EPA's Holds Clean Power Plan Hearings In DC, Atlanta, Denver, and Pittsburgh

EPA kicked off hearings this week in four cities on its proposed carbon pollution standards for the nation's 1500 power plants.  Hundreds of concerned citizens are turning out at each hearing to raise their voices for action.  A team of NRDC analysts and activists are testifying.  Here are my remarks delivered on Tuesday, and links to my colleagues'.  

Thank you for the opportunity to speak today on behalf of the Natural Resources Defense Council’s 1.4 million members and online activists in support of EPA’s Clean Power Plan, the proposed standards to limit carbon pollution from existing power plants.  Several of my NRDC colleagues will testify during the course of these hearings, and we will address different aspects of the proposal.

EPA’s proposal is a giant leap forward in implementing President Obama’s Climate Action Plan, announced in June 2013.  “The question,” the president said then, “is whether we will have the courage to act before it’s too late.  And how we answer will have a profound impact on the world we leave behind not just to you, but to your children and to your grandchildren.  As a President, as a father, and as an American, I am here to say we need to act.”

The President set out a specific timetable for EPA to propose and promulgate standards under the Clean Air Act to limit carbon pollution from the nation’s more than 1500 existing power plants.  Power plants are the most important place to act, because they are responsible for nearly 40 percent of the nation’s carbon pollution.   Power plants are responsible for more than two billion tons of carbon dioxide (CO2) pollution each year.  

Limiting the carbon pollution from the nation’s existing power plants is the single most important thing our nation can do to fight climate change. 

We limit all of the other air pollutants that come from power plants – the sulfur and nitrogen compounds that form dangerous soot and smog, as well as mercury and dozens of other hazardous air pollutants.  But there are no federal limits on the carbon pollution that drives dangerous climate change, threatening our health and well-being, and the health and well-being of our children, grandchildren, and future generations. 

So NRDC applauds EPA for proposing these standards.  With hundreds of thousands of others, NRDC’s members are raising their voices in strong support for what you are doing.  And we are already working with state and local officials, power companies, and other stakeholders across the country to begin developing smart and flexible state plans that advance energy efficiency and clean energy sources, to protect our health and our future while creating jobs and reducing electric bills. 

The carbon pollution reductions these standards will achieve – 26% below 2005 levels by 2020, 30% below 2005 levels by 2030 – are substantial.  In our view, even larger reductions are achievable cost-effectively in these time periods.  We will have more to say later in these hearings, and in detailed written comments, on the opportunity to achieve greater carbon pollution reductions than EPA has proposed – bringing even greater public health and climate protection benefits to the American people. 

EPA’s legal authority and responsibility to curb carbon pollution under the Clean Air Act is rock solid.  The Supreme Court has upheld EPA’s authority to curb carbon pollution three times:  in Massachusetts v.

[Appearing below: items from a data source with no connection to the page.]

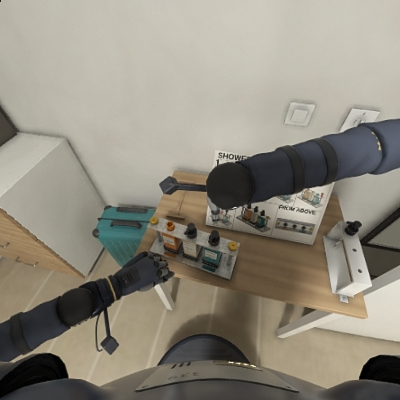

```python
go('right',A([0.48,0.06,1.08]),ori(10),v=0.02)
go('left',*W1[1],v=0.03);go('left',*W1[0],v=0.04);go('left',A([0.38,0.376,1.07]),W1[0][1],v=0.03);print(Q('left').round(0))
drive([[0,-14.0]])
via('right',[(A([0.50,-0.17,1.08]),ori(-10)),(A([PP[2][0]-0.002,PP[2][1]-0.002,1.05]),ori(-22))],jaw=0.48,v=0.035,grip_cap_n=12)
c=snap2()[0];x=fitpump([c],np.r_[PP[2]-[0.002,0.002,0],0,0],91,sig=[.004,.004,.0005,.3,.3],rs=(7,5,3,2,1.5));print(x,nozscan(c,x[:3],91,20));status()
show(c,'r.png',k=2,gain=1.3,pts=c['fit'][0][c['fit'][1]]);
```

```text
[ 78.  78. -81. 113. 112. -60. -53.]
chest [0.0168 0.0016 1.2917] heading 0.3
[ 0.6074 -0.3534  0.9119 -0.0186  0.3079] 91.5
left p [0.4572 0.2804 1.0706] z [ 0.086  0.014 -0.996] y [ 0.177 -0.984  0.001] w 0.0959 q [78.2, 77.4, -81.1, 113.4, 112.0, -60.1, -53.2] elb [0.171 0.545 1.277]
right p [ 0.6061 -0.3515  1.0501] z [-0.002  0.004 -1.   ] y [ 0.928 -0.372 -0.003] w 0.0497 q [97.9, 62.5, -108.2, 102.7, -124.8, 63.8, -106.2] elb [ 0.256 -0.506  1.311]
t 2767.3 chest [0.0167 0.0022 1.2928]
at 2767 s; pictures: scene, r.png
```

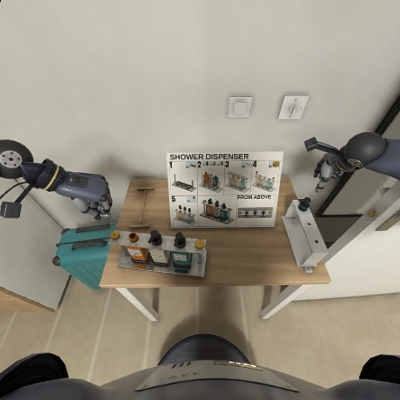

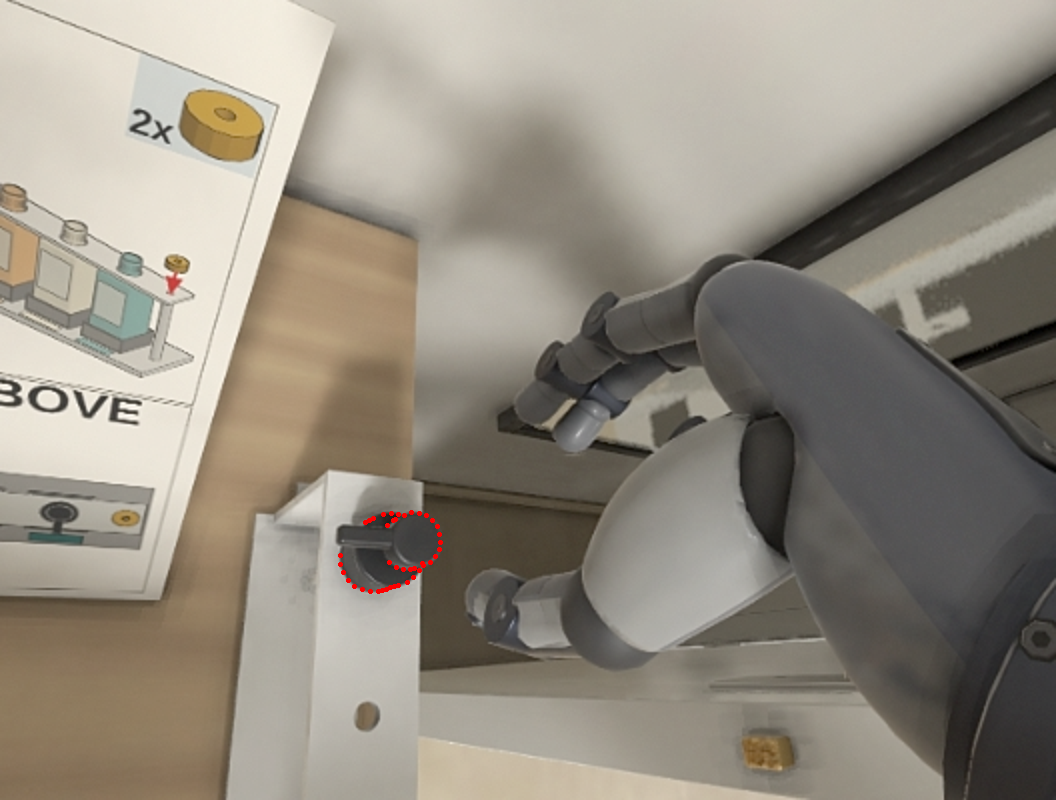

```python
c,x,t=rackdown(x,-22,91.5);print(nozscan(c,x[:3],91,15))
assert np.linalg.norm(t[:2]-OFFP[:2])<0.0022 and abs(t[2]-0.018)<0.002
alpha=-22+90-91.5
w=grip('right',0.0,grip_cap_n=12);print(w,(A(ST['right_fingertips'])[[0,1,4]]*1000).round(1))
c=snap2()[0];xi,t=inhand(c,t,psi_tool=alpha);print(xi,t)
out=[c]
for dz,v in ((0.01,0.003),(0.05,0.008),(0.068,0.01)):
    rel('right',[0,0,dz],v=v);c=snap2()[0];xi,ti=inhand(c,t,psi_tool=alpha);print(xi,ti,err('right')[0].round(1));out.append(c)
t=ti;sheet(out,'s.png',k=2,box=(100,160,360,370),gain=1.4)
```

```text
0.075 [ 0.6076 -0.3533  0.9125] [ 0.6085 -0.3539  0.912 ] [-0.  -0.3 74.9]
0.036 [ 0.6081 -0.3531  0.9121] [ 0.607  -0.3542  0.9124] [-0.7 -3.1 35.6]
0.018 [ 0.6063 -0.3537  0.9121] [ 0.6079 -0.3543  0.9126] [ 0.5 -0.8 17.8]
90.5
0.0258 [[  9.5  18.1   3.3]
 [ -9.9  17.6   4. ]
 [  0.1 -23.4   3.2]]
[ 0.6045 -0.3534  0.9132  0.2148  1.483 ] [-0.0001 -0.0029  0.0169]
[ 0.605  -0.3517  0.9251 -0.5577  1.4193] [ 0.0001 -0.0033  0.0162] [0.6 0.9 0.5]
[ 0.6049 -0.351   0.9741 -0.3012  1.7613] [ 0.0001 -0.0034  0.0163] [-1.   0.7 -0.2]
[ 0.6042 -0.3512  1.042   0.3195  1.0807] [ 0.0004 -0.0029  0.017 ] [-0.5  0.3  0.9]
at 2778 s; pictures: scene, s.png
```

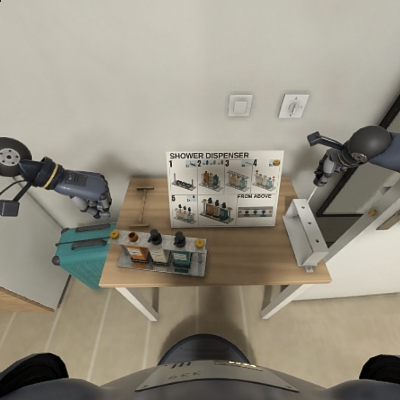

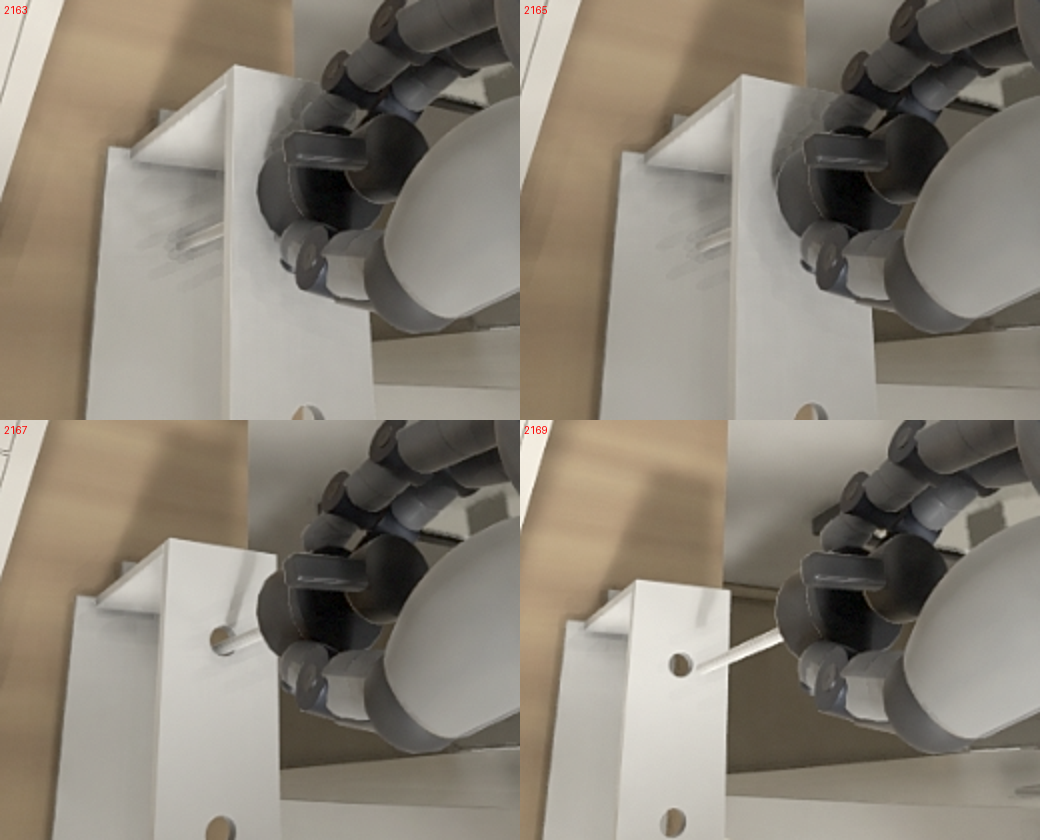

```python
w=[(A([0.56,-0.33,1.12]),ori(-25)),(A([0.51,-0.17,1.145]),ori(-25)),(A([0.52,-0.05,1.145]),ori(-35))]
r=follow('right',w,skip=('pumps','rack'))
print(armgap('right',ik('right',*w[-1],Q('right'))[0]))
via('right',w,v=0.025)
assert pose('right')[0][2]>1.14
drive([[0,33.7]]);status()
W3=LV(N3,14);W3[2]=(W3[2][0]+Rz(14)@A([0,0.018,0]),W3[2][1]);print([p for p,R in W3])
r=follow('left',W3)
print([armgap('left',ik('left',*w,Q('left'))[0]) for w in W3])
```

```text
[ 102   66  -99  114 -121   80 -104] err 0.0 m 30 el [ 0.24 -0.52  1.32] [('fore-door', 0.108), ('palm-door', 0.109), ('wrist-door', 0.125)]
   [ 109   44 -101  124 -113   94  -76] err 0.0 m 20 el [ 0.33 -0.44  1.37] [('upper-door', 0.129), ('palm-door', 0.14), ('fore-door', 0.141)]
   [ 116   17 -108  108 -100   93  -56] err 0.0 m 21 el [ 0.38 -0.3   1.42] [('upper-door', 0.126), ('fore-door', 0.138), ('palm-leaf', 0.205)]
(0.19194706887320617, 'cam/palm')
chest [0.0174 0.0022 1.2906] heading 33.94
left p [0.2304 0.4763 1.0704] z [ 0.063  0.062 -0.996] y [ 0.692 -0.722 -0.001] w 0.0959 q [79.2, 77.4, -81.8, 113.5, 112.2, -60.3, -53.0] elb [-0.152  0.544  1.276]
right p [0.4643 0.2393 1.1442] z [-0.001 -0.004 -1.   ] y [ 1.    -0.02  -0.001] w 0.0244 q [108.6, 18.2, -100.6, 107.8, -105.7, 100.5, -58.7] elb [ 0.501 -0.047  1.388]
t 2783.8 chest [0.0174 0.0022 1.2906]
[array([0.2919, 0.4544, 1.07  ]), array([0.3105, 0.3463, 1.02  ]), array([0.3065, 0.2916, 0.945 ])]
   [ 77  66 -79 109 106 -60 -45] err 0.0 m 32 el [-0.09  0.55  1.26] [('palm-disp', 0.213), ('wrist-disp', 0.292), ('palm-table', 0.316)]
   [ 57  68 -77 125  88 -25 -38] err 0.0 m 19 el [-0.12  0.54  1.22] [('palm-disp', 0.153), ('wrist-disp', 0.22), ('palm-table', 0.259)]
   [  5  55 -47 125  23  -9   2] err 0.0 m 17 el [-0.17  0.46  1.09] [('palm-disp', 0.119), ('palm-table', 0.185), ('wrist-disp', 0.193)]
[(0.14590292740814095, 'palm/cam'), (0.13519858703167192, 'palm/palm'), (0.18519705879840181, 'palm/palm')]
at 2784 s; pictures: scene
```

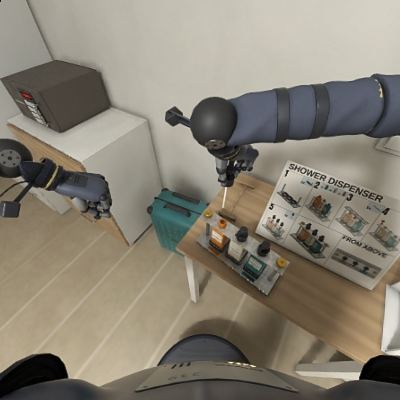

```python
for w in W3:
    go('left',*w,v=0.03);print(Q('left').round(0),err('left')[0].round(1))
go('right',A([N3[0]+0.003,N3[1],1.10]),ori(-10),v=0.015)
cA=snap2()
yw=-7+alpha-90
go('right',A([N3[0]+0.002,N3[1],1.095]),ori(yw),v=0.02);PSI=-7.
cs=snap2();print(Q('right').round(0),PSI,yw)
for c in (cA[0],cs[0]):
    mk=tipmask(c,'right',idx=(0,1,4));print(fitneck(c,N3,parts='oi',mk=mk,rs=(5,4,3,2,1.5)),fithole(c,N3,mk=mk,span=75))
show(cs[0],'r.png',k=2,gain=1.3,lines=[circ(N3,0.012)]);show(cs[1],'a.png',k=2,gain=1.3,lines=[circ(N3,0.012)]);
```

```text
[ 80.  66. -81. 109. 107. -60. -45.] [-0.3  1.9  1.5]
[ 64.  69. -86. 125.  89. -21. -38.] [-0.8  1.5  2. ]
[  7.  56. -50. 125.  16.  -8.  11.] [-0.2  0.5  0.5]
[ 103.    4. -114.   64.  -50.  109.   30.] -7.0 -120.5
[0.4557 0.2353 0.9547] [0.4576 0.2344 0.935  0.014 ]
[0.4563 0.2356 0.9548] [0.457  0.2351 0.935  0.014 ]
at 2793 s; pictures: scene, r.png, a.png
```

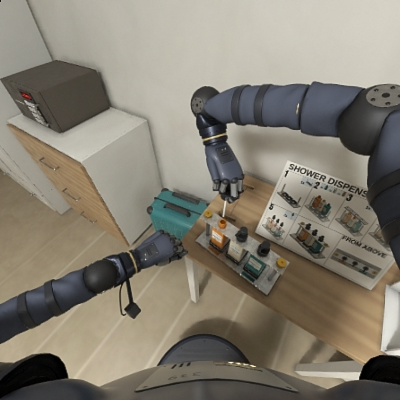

EPA in 2007, in American Electric Power v. Connecticut in 2011, and again last month in UARG v. EPA

Under Section 111(d), EPA is on solid ground in proposing state-specific targets that recognize differences in how power is generated across the country.  EPA is on solid ground in setting targets based on the reductions achievable using the range of methods available across the electricity system to reduce power plant carbon emissions.  These methods include (1) cleaning up existing plants, (2) using cleaner resources more intensively, (3) expanding zero-emitting generation, and (4) reducing energy waste.  Each of these four “building blocks” effectively reduces the emissions of affected facilities.  And EPA is also on solid ground giving states and the affected facilities substantial flexibility to achieve the applicable performance target through different combinations of measures than those EPA used to set that target. 

Contrary to some, there is nothing in the statutory language that limits the EPA to consider only measures implemented at each affected source itself when setting the level of emission reduction required by the Section 111(d) guidelines.  To the contrary, the term “best system of emission reduction” and other features of the statutory language indicate EPA’s discretion to set targets based on the reductions achievable using the full range of measures available across the electricity system. 

In sum, we strongly support the steps EPA is taking under the Climate Action Plan and the Clean Air Act to place meaningful, first-ever limits on the carbon pollution from existing power plants.  And we look forward to continuing collaboration with states, industry, and other key stakeholders to craft and implement strong, effective carbon pollution standards to protect our health and our children’s future.